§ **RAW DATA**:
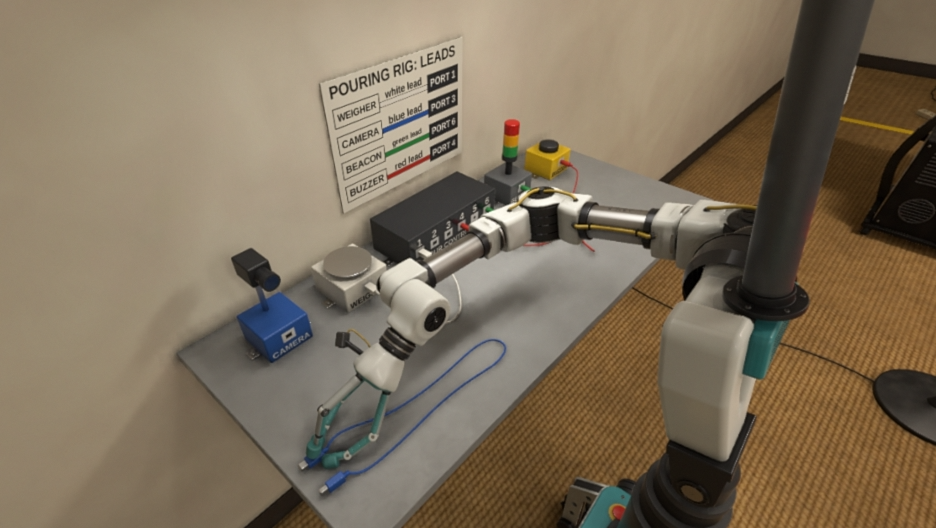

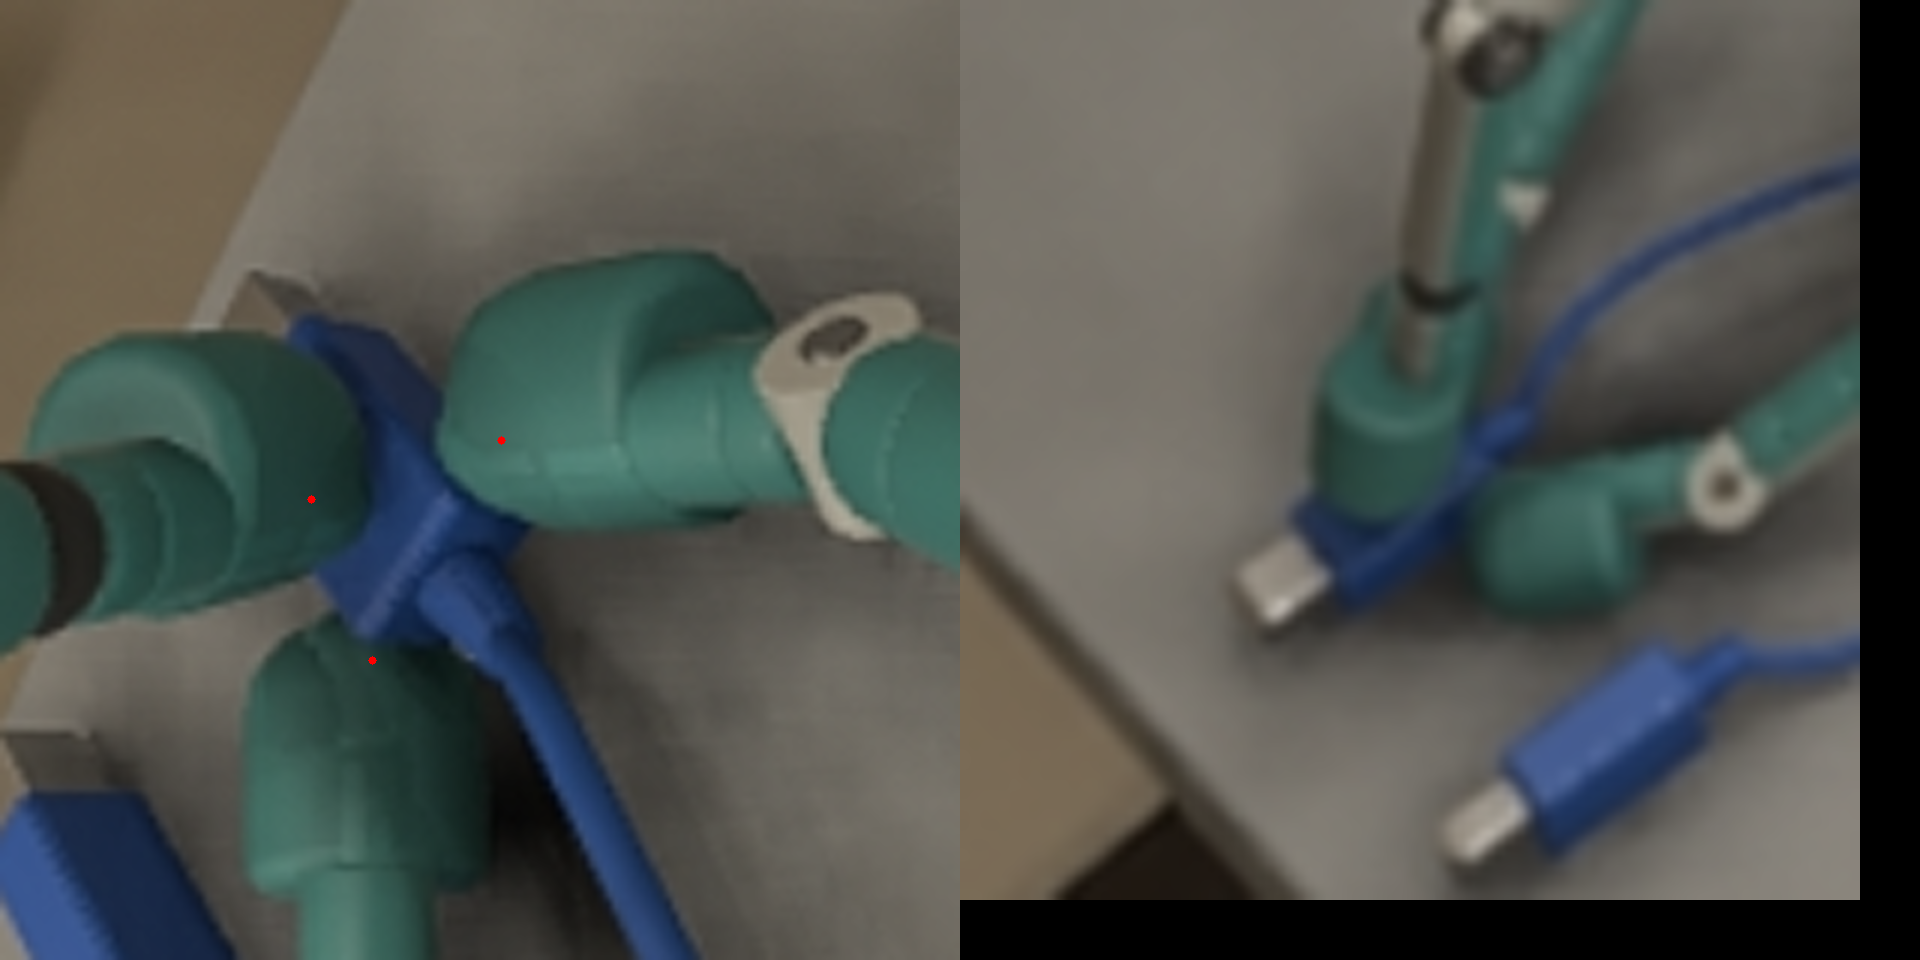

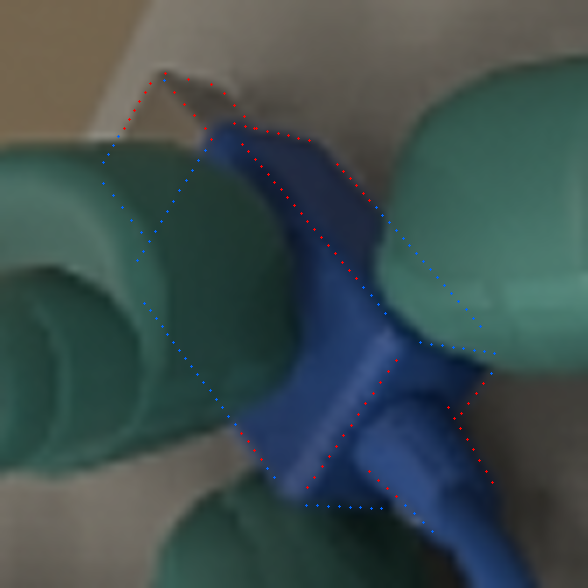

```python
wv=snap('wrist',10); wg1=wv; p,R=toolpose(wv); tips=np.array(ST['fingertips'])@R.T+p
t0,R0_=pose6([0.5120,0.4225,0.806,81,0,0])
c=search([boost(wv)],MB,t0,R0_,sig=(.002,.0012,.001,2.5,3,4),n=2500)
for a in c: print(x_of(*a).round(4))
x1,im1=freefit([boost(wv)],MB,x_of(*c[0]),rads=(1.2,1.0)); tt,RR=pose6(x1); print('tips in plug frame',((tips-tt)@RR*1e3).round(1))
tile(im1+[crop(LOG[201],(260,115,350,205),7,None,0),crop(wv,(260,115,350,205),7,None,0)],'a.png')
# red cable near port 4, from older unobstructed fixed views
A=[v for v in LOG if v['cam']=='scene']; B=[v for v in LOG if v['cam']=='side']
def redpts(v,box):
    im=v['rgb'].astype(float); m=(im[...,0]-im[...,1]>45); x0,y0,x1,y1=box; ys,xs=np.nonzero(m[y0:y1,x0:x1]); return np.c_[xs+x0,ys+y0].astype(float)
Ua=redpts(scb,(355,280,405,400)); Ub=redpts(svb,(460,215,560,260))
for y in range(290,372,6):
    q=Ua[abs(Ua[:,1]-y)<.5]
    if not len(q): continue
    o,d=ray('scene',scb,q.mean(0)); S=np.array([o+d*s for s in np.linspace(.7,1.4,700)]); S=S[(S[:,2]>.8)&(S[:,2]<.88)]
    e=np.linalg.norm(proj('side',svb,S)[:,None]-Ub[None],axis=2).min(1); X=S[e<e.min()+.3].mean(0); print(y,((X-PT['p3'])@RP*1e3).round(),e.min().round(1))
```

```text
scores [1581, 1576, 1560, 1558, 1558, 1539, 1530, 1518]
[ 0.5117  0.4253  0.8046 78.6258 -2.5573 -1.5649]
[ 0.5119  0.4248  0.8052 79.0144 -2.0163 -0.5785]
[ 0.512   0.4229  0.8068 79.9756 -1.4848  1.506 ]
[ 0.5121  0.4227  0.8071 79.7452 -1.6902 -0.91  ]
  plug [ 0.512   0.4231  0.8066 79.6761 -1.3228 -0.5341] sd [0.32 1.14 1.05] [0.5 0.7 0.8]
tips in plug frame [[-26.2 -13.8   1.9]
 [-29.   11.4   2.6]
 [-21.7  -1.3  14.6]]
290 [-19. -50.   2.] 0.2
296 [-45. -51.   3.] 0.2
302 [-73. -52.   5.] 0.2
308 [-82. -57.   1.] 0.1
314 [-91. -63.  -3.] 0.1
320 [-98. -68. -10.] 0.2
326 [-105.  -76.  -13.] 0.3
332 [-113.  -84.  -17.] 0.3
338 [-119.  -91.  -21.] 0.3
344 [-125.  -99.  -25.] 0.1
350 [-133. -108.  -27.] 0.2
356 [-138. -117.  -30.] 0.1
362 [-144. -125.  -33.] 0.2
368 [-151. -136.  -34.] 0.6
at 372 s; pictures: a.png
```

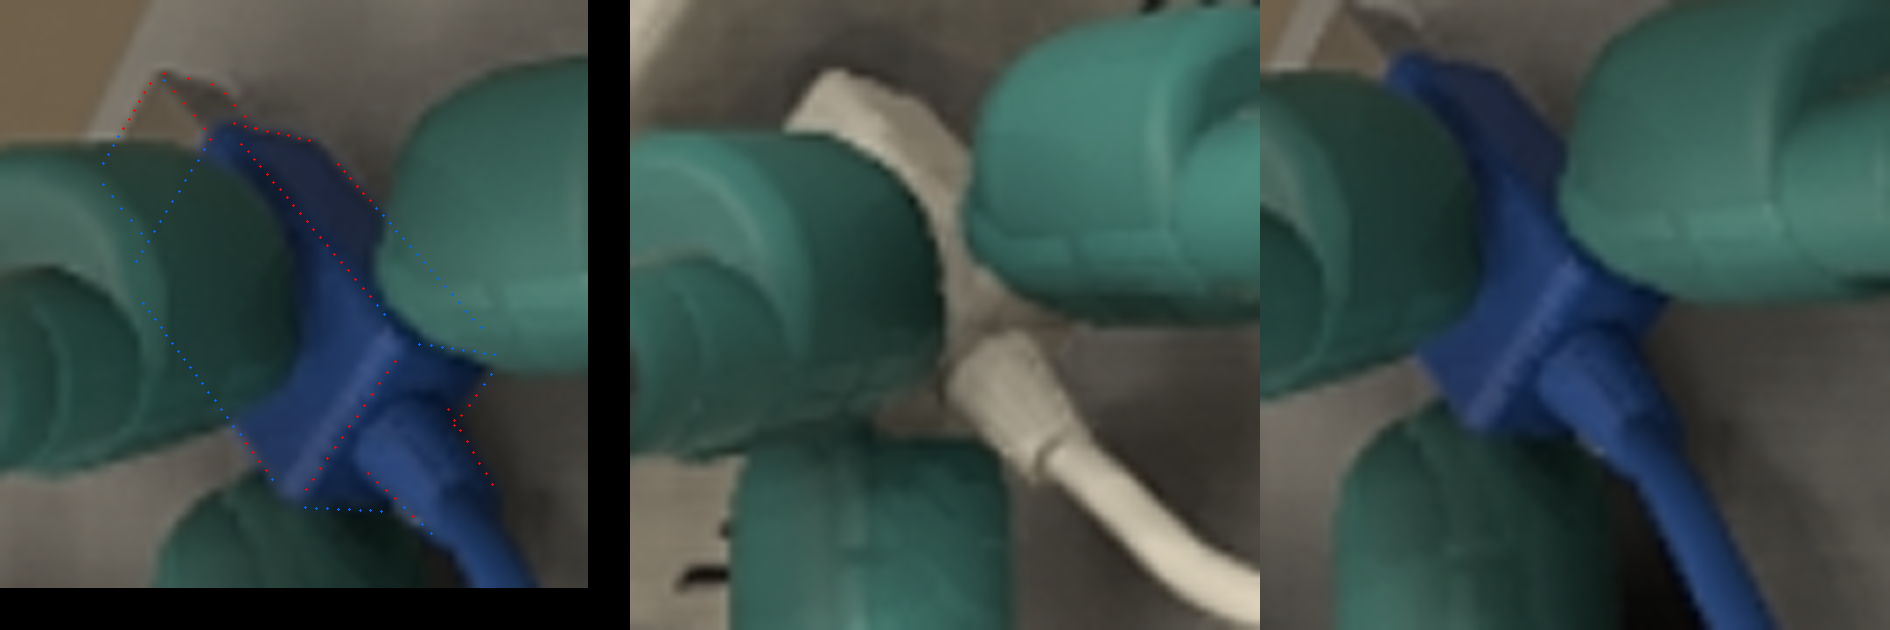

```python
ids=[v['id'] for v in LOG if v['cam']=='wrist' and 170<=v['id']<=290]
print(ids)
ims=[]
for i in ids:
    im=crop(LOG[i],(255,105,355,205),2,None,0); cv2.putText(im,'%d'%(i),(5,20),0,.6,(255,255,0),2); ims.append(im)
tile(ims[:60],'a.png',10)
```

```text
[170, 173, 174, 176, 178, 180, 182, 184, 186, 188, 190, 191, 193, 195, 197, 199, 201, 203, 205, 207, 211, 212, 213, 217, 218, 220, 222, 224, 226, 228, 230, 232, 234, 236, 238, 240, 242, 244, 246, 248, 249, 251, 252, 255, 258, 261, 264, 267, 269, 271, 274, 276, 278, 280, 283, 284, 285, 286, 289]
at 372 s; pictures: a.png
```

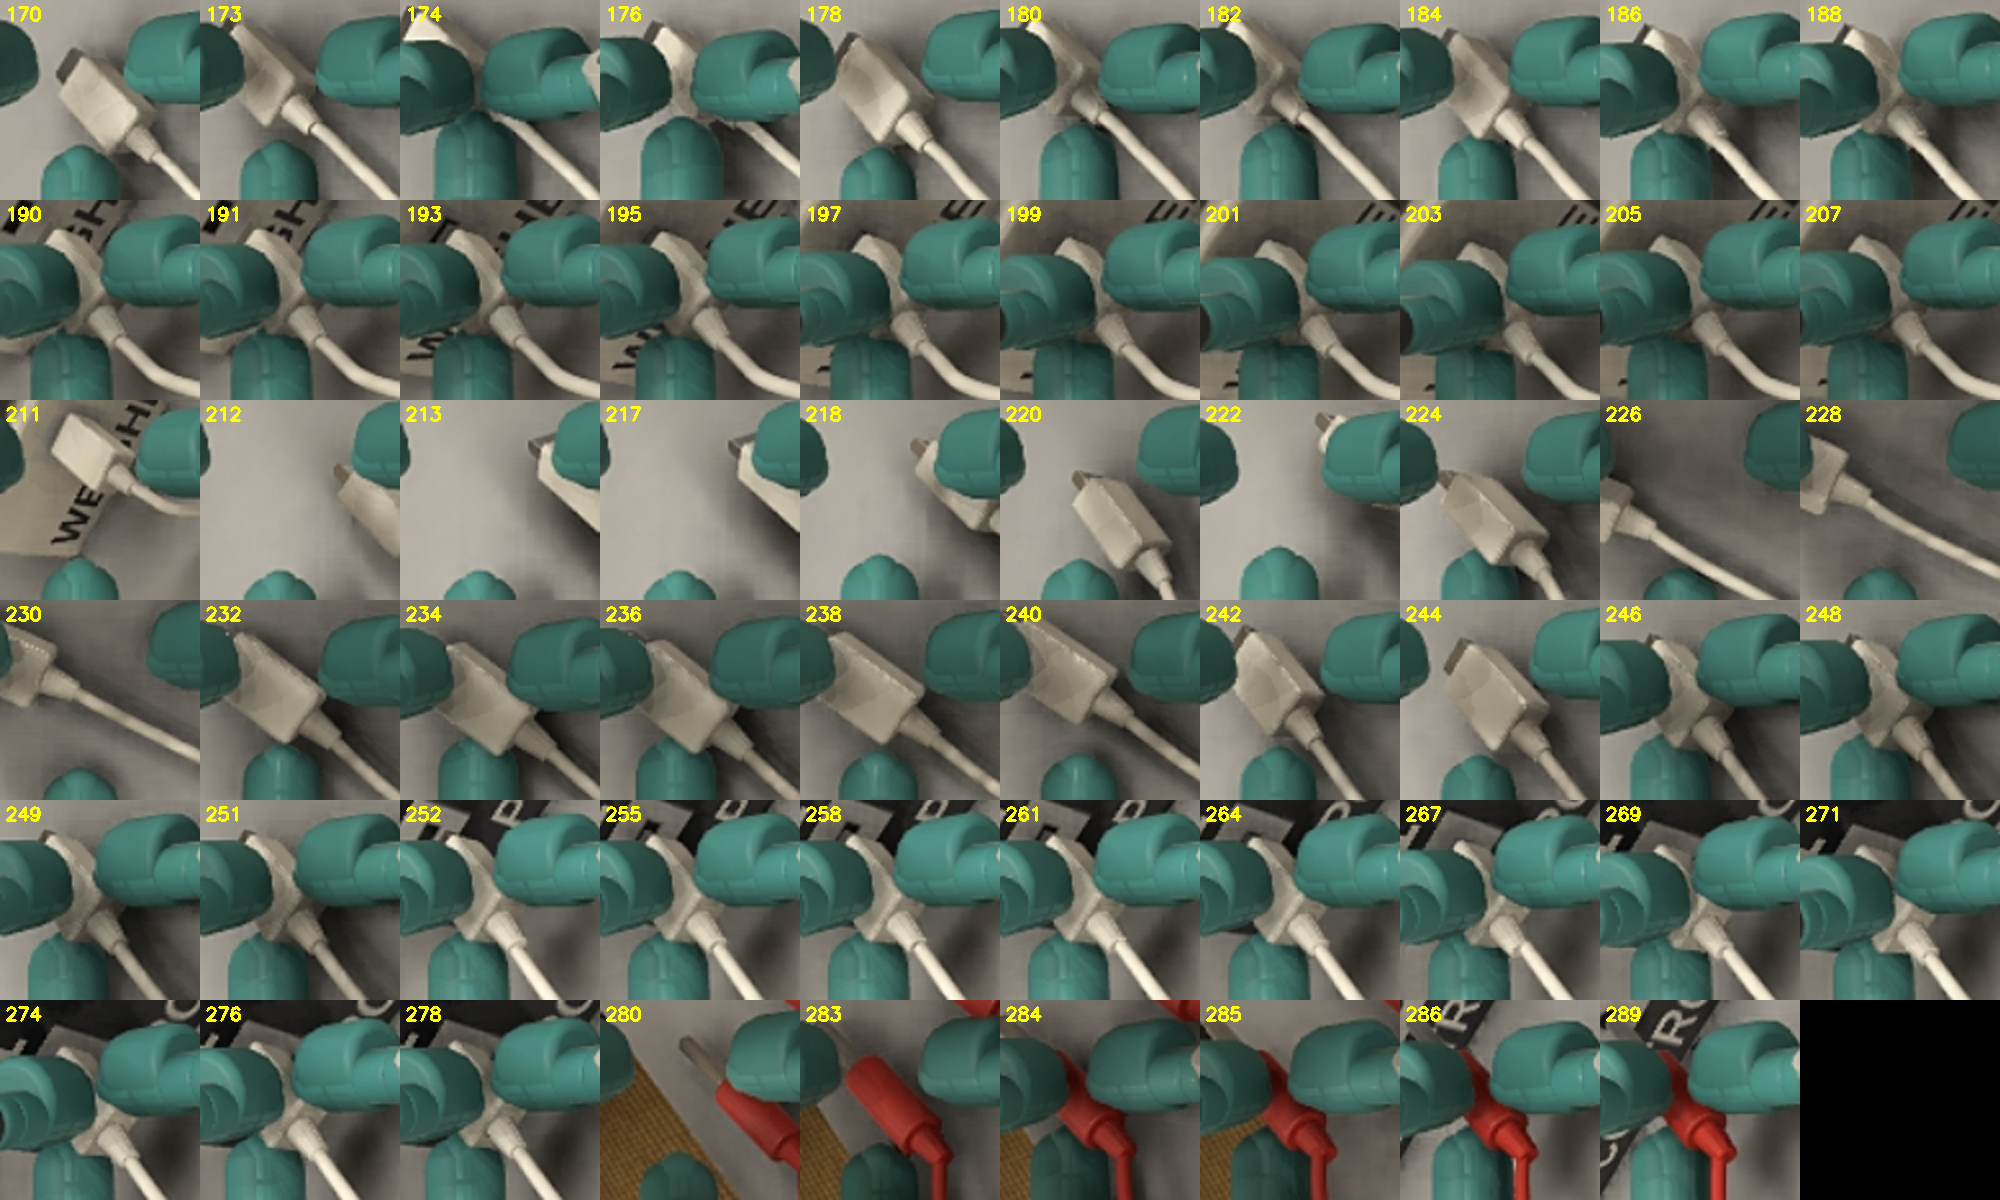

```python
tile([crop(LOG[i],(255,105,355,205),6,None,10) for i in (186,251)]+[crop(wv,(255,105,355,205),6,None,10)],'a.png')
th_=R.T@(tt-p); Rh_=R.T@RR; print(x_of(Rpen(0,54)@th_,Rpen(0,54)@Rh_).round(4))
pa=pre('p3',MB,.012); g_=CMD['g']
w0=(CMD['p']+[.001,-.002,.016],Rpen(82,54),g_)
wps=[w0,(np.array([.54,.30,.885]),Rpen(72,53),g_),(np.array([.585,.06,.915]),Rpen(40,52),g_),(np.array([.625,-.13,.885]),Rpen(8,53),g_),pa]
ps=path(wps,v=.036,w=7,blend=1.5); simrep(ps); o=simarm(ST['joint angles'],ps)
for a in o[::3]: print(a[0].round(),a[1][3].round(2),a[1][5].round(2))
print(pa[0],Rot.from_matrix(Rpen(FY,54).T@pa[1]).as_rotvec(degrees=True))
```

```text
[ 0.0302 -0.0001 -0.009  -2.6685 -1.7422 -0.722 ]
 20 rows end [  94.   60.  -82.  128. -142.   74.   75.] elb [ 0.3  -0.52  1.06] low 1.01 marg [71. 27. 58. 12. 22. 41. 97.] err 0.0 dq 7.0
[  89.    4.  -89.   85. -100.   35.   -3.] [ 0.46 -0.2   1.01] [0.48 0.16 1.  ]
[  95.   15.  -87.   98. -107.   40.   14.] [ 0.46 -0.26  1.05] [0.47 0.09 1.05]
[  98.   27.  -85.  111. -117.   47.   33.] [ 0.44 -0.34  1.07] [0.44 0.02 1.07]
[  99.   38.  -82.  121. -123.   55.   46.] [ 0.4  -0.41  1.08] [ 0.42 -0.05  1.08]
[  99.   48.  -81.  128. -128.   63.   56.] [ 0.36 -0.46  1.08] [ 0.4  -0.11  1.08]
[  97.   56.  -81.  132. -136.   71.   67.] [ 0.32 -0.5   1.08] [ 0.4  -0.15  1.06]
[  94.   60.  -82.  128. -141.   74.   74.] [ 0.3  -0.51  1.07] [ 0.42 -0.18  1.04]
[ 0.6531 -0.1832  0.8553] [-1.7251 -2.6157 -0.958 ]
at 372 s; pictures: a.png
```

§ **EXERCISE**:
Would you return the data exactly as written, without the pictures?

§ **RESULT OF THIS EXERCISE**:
```python
wv=snap('wrist',10); wg1=wv; p,R=toolpose(wv); tips=np.array(ST['fingertips'])@R.T+p
t0,R0_=pose6([0.5120,0.4225,0.806,81,0,0])
c=search([boost(wv)],MB,t0,R0_,sig=(.002,.0012,.001,2.5,3,4),n=2500)
for a in c: print(x_of(*a).round(4))
x1,im1=freefit([boost(wv)],MB,x_of(*c[0]),rads=(1.2,1.0)); tt,RR=pose6(x1); print('tips in plug frame',((tips-tt)@RR*1e3).round(1))
tile(im1+[crop(LOG[201],(260,115,350,205),7,None,0),crop(wv,(260,115,350,205),7,None,0)],'a.png')
# red cable near port 4, from older unobstructed fixed views
A=[v for v in LOG if v['cam']=='scene']; B=[v for v in LOG if v['cam']=='side']
def redpts(v,box):
    im=v['rgb'].astype(float); m=(im[...,0]-im[...,1]>45); x0,y0,x1,y1=box; ys,xs=np.nonzero(m[y0:y1,x0:x1]); return np.c_[xs+x0,ys+y0].astype(float)
Ua=redpts(scb,(355,280,405,400)); Ub=redpts(svb,(460,215,560,260))
for y in range(290,372,6):
    q=Ua[abs(Ua[:,1]-y)<.5]
    if not len(q): continue
    o,d=ray('scene',scb,q.mean(0)); S=np.array([o+d*s for s in np.linspace(.7,1.4,700)]); S=S[(S[:,2]>.8)&(S[:,2]<.88)]
    e=np.linalg.norm(proj('side',svb,S)[:,None]-Ub[None],axis=2).min(1); X=S[e<e.min()+.3].mean(0); print(y,((X-PT['p3'])@RP*1e3).round(),e.min().round(1))
```

```text
scores [1581, 1576, 1560, 1558, 1558, 1539, 1530, 1518]
[ 0.5117  0.4253  0.8046 78.6258 -2.5573 -1.5649]
[ 0.5119  0.4248  0.8052 79.0144 -2.0163 -0.5785]
[ 0.512   0.4229  0.8068 79.9756 -1.4848  1.506 ]
[ 0.5121  0.4227  0.8071 79.7452 -1.6902 -0.91  ]
  plug [ 0.512   0.4231  0.8066 79.6761 -1.3228 -0.5341] sd [0.32 1.14 1.05] [0.5 0.7 0.8]
tips in plug frame [[-26.2 -13.8   1.9]
 [-29.   11.4   2.6]
 [-21.7  -1.3  14.6]]
290 [-19. -50.   2.] 0.2
296 [-45. -51.   3.] 0.2
302 [-73. -52.   5.] 0.2
308 [-82. -57.   1.] 0.1
314 [-91. -63.  -3.] 0.1
320 [-98. -68. -10.] 0.2
326 [-105.  -76.  -13.] 0.3
332 [-113.  -84.  -17.] 0.3
338 [-119.  -91.  -21.] 0.3
344 [-125.  -99.  -25.] 0.1
350 [-133. -108.  -27.] 0.2
356 [-138. -117.  -30.] 0.1
362 [-144. -125.  -33.] 0.2
368 [-151. -136.  -34.] 0.6
at 372 s; pictures: a.png
```


```python
ids=[v['id'] for v in LOG if v['cam']=='wrist' and 170<=v['id']<=290]
print(ids)
ims=[]
for i in ids:
    im=crop(LOG[i],(255,105,355,205),2,None,0); cv2.putText(im,'%d'%(i),(5,20),0,.6,(255,255,0),2); ims.append(im)
tile(ims[:60],'a.png',10)
```

```text
[170, 173, 174, 176, 178, 180, 182, 184, 186, 188, 190, 191, 193, 195, 197, 199, 201, 203, 205, 207, 211, 212, 213, 217, 218, 220, 222, 224, 226, 228, 230, 232, 234, 236, 238, 240, 242, 244, 246, 248, 249, 251, 252, 255, 258, 261, 264, 267, 269, 271, 274, 276, 278, 280, 283, 284, 285, 286, 289]
at 372 s; pictures: a.png
```


```python
tile([crop(LOG[i],(255,105,355,205),6,None,10) for i in (186,251)]+[crop(wv,(255,105,355,205),6,None,10)],'a.png')
th_=R.T@(tt-p); Rh_=R.T@RR; print(x_of(Rpen(0,54)@th_,Rpen(0,54)@Rh_).round(4))
pa=pre('p3',MB,.012); g_=CMD['g']
w0=(CMD['p']+[.001,-.002,.016],Rpen(82,54),g_)
wps=[w0,(np.array([.54,.30,.885]),Rpen(72,53),g_),(np.array([.585,.06,.915]),Rpen(40,52),g_),(np.array([.625,-.13,.885]),Rpen(8,53),g_),pa]
ps=path(wps,v=.036,w=7,blend=1.5); simrep(ps); o=simarm(ST['joint angles'],ps)
for a in o[::3]: print(a[0].round(),a[1][3].round(2),a[1][5].round(2))
print(pa[0],Rot.from_matrix(Rpen(FY,54).T@pa[1]).as_rotvec(degrees=True))
```

```text
[ 0.0302 -0.0001 -0.009  -2.6685 -1.7422 -0.722 ]
 20 rows end [  94.   60.  -82.  128. -142.   74.   75.] elb [ 0.3  -0.52  1.06] low 1.01 marg [71. 27. 58. 12. 22. 41. 97.] err 0.0 dq 7.0
[  89.    4.  -89.   85. -100.   35.   -3.] [ 0.46 -0.2   1.01] [0.48 0.16 1.  ]
[  95.   15.  -87.   98. -107.   40.   14.] [ 0.46 -0.26  1.05] [0.47 0.09 1.05]
[  98.   27.  -85.  111. -117.   47.   33.] [ 0.44 -0.34  1.07] [0.44 0.02 1.07]
[  99.   38.  -82.  121. -123.   55.   46.] [ 0.4  -0.41  1.08] [ 0.42 -0.05  1.08]
[  99.   48.  -81.  128. -128.   63.   56.] [ 0.36 -0.46  1.08] [ 0.4  -0.11  1.08]
[  97.   56.  -81.  132. -136.   71.   67.] [ 0.32 -0.5   1.08] [ 0.4  -0.15  1.06]
[  94.   60.  -82.  128. -141.   74.   74.] [ 0.3  -0.51  1.07] [ 0.42 -0.18  1.04]
[ 0.6531 -0.1832  0.8553] [-1.7251 -2.6157 -0.958 ]
at 372 s; pictures: a.png
```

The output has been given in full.